Thursday, April 21, 2005

"Um... [Pause] I Don't Know"

In a recent book review (Christianity, “Compliant But Confused: Unpacking some myths about today’s teens”; 4/12/05), Andy Crouch unfolds both the encouraging and not-so-encouraging findings of the recent National Study of Youth and Religion (NSYR), which consisted of an in-depth phone survey of 3,290 teenagers and their parents as well as 267 in-person interviews. The authors of the NSYR, Christian Smith and Melinda Denton, expound on its data in their new book Soul Searching: The Religious and Spiritual Lives of American Teenagers.

The encouraging news: First, American Christian teenagers overwhelmingly admire and practice the religion of their parents, just as other studies have shown that teens in general admire and like their parents. Second, teens generally like church, and in fact report that they would like to attend religious services even more than they currently do!

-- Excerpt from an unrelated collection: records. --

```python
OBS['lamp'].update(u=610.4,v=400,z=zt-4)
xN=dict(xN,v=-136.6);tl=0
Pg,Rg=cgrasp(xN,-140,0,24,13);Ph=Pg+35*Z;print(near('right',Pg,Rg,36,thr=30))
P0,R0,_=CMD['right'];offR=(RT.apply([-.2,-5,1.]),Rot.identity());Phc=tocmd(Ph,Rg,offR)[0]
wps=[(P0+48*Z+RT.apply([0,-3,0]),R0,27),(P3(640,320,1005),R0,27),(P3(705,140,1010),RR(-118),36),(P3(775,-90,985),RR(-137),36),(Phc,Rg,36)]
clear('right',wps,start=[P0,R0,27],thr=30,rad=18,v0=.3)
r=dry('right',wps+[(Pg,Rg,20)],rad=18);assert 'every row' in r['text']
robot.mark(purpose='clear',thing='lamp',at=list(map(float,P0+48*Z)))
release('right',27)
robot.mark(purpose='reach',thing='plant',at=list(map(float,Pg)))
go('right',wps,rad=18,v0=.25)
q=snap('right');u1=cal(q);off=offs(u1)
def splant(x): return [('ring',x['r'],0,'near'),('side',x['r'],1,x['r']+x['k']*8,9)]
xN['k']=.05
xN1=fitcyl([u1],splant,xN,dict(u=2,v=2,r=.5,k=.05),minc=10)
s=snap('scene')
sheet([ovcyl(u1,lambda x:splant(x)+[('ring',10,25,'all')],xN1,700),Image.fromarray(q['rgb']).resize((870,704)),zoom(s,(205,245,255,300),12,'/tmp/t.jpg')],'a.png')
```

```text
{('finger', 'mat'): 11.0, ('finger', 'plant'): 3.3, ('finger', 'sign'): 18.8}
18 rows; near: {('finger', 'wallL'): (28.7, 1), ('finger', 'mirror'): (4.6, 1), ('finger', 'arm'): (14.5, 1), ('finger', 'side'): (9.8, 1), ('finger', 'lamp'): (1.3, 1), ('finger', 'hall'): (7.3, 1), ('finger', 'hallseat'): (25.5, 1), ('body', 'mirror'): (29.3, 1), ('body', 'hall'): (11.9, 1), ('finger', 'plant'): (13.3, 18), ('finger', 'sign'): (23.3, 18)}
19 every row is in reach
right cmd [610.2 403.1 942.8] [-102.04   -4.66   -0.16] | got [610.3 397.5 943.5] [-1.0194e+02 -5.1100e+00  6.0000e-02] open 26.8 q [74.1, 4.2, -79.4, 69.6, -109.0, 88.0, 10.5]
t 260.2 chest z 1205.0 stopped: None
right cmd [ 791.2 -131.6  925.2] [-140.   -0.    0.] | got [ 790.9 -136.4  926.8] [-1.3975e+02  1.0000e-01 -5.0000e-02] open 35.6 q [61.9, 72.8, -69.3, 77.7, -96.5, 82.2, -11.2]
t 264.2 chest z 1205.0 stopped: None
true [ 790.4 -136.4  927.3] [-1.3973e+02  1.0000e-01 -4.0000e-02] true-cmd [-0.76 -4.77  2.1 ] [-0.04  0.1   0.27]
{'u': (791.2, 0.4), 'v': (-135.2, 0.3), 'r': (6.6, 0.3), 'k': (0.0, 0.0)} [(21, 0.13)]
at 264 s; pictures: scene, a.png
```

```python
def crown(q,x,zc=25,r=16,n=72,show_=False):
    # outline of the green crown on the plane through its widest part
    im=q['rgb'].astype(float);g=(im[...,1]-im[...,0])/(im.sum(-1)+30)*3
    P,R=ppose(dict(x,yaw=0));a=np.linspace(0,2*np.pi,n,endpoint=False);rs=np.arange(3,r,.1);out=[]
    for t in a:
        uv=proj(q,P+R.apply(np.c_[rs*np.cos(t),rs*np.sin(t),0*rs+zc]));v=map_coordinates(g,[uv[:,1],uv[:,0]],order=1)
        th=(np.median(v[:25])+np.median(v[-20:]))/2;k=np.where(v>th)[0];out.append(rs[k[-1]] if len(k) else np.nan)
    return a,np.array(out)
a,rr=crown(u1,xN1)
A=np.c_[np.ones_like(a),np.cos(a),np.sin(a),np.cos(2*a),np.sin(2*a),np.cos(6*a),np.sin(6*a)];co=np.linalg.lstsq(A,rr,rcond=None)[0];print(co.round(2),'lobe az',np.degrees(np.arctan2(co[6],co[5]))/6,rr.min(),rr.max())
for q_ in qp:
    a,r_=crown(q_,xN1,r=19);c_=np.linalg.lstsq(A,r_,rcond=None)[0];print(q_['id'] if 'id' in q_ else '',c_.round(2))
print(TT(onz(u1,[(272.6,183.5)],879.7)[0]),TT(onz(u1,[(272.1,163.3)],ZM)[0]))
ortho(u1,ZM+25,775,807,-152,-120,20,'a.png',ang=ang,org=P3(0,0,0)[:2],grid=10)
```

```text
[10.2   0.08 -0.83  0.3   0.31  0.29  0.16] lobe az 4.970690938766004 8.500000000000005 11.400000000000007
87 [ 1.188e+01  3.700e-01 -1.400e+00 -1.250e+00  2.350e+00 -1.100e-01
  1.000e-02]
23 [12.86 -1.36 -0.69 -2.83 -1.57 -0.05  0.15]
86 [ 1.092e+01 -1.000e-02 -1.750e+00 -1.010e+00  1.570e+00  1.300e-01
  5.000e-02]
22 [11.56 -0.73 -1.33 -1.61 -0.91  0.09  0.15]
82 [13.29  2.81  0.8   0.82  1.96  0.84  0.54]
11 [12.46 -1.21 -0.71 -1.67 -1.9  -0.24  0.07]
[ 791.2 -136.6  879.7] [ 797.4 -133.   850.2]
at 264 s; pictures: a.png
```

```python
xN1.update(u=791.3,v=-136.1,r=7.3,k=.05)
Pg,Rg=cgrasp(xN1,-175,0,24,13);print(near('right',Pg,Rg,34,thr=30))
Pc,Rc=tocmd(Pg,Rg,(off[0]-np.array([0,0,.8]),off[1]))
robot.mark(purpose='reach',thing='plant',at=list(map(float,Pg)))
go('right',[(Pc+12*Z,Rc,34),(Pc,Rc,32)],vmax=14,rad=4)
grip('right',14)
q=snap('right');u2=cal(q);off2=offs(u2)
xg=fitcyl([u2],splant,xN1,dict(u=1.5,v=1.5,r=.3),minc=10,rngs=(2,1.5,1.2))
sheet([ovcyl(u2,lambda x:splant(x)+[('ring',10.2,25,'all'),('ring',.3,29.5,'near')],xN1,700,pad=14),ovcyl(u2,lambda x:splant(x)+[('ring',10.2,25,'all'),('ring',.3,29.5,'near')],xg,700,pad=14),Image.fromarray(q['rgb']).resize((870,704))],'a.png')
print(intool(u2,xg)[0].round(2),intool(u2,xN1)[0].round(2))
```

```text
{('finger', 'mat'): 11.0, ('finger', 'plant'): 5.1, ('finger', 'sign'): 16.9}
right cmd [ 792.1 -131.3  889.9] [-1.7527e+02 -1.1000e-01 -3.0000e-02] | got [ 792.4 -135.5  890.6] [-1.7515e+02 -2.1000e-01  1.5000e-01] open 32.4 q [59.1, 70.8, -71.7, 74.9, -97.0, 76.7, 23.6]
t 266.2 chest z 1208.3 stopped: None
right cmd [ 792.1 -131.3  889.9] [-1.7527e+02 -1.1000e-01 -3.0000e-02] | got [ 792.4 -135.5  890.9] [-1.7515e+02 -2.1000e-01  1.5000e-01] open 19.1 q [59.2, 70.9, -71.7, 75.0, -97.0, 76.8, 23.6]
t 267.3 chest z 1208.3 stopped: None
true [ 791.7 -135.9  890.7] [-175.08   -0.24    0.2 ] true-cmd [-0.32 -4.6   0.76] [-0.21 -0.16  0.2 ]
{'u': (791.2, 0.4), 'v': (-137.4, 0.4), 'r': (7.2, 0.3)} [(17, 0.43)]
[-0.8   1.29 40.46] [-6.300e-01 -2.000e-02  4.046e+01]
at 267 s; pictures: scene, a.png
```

Third, teens do not identify themselves as “spiritual seekers,” meaning that they identify with some form of Christianity and are not exploring alternative religions.

Now for the challenging findings which, as Crouch puts it, “should rock the world of every church in the country: In spite of their generally positive attitude toward religion, almost no teenagers, from any religious background, can articulate the most basic beliefs of their faith.”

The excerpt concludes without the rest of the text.